Venerable Choden, who is in his 50s and based in Thimpu, the capital, says alcohol did not worry Buddhist monks and nuns earlier, because drinking is "an age-old practice" during Bhutanese festivals and ceremonies. What worries them now is the new phenomenon of deaths due to alcohol abuse.
According to Deki Pelden, a nurse working in a private health clinic in Thimpu, alcohol-related liver disease has been a major cause of death in Bhutan during recent years.
She cited health ministry statistics showing that 98 of 1,471 patients in Thimpu Referral Hospital died of this cause in 2007. The hospital admitted around the same number of patients in 2008, but better medication helped lower the death rate.
Nonetheless, survivors find it very difficult to lead a normal life, and relapse "is a sure death warrant," she added.
Venerable Choden wonders how Bhutan, which he sees as a cradle of the Buddhist values of austerity and abstention, could have been caught in the whirlpool of alcoholism that is affecting the younger generation "physically and spiritually."
He suggested Buddhist monks and nuns should come out of their monasteries and mingle with the youths "so we can help them imbibe the essence of our Buddhist heritages."
In his view, "only that can save them from the octopus-like tentacles of consumer culture."
The monk clarified, however, that he does not advocate any sort of fundamentalism, or "Talibanization," in Bhutanese society.
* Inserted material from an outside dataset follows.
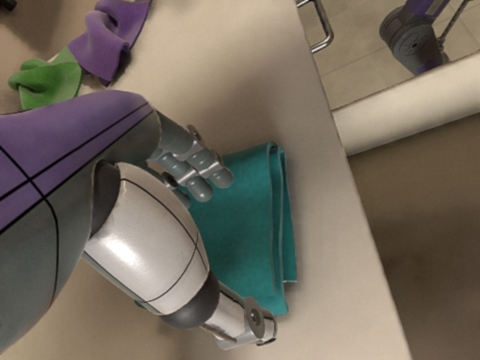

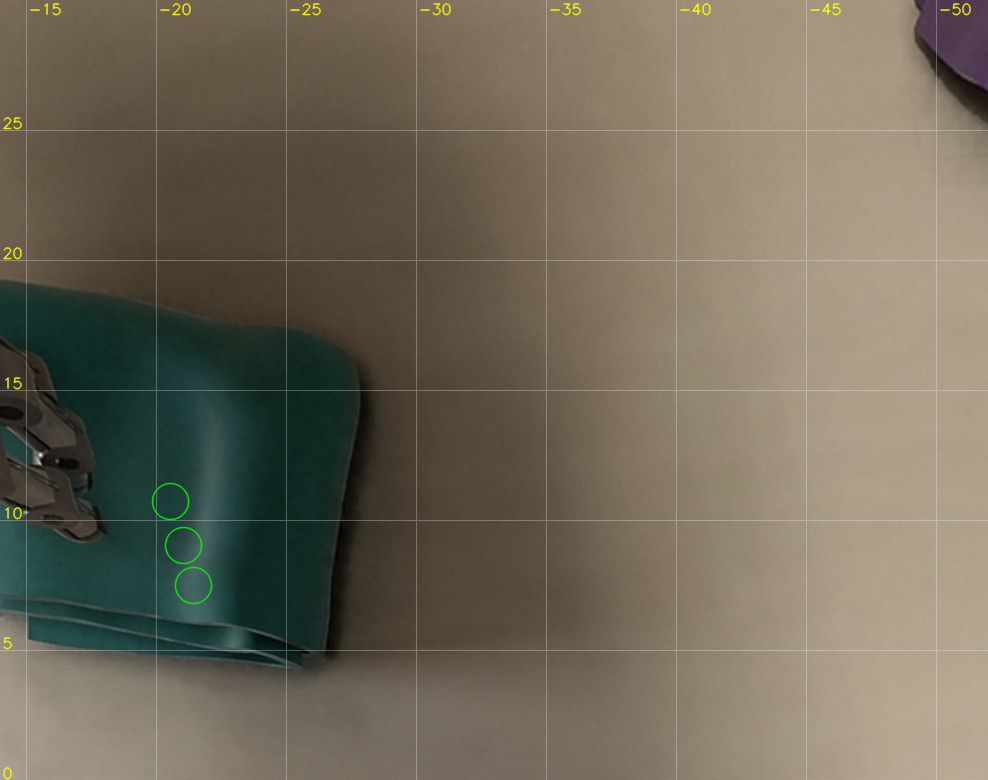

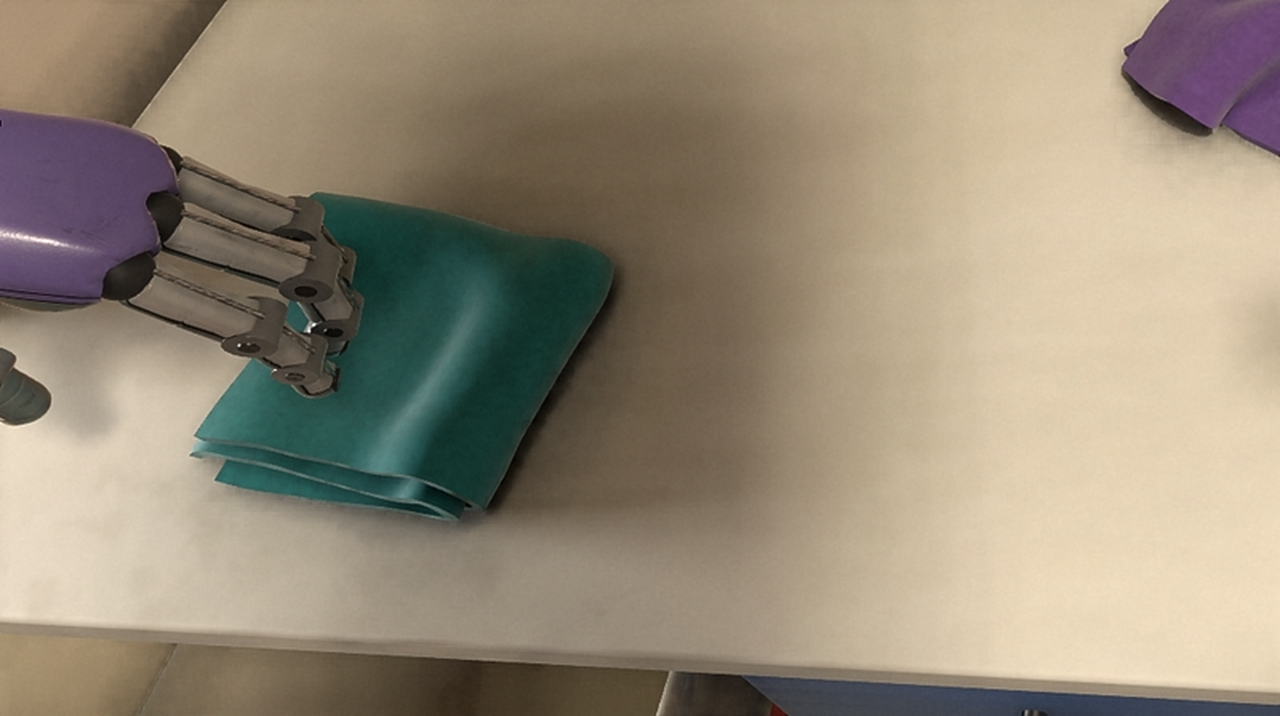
"Buddhist spirituality implies generosity, compassion and the holistic well-being of all humans, and even other living entities. It has no place for hatred of anyone," he explained.
Wangmo Tshering, a Buddhist nun who looks after orphans in Thimpu, regrets that alcohol-related diseases and deaths have affected families. "Mothers often find [new] husbands, but it is very difficult to integrate the fatherless children in new families," she said.
Tshering, 45, has helped about 30 children orphaned as a result of alcoholism in the past five years.
The nun remarked that although drinking is not taboo in Bhutan, the country has never experienced so many deaths due to alcohol abuse.
Laypeople have traditionally consumed ara, a local brew made of millet, wheat and rice, but add herbal juices to make it a healthier tonic, she said.
The nun traces changes in local society to a flood of liquor from India, Nepal and Western nations that began entering the country five years ago. "Glamorous bottles" and advertisements have mesmerized the youth, while the government has turned a blind eye lest it lose revenue from liquor sales, she said.
Venerable Choden too blames a consumer culture that he said the government has encouraged to promote tourism. He acknowledged that tourism is helping modernize Bhutan, but lamented it also removes youth from traditional values.
Thinley Rabsel, a trading company employee and economics graduate, sees another factor involved in the problem. The Buddhist youth points to Bhutan's dependence on overseas aid, grants and loans worth hundreds of millions of US dollars a year, much of it coming as financial aid from India.
Pema Kinley, a schoolteacher, credited the government with launching several programs to educate people about its ban on alcohol sales to people less that 18 years old, and about the danger of drunk driving. The country observes Tuesdays as dry days.
Venerable Choden finds these measures inadequate, however. Like Rabsel, he warns that funds from outside the country will make Bhutan dependent and consumerist, and gradually lead to the disruption of its own natural and cultural heritage.
"Surreptitious foreign cultural infiltration" can be countered, he said, only by alert Buddhist monks, nuns and elders.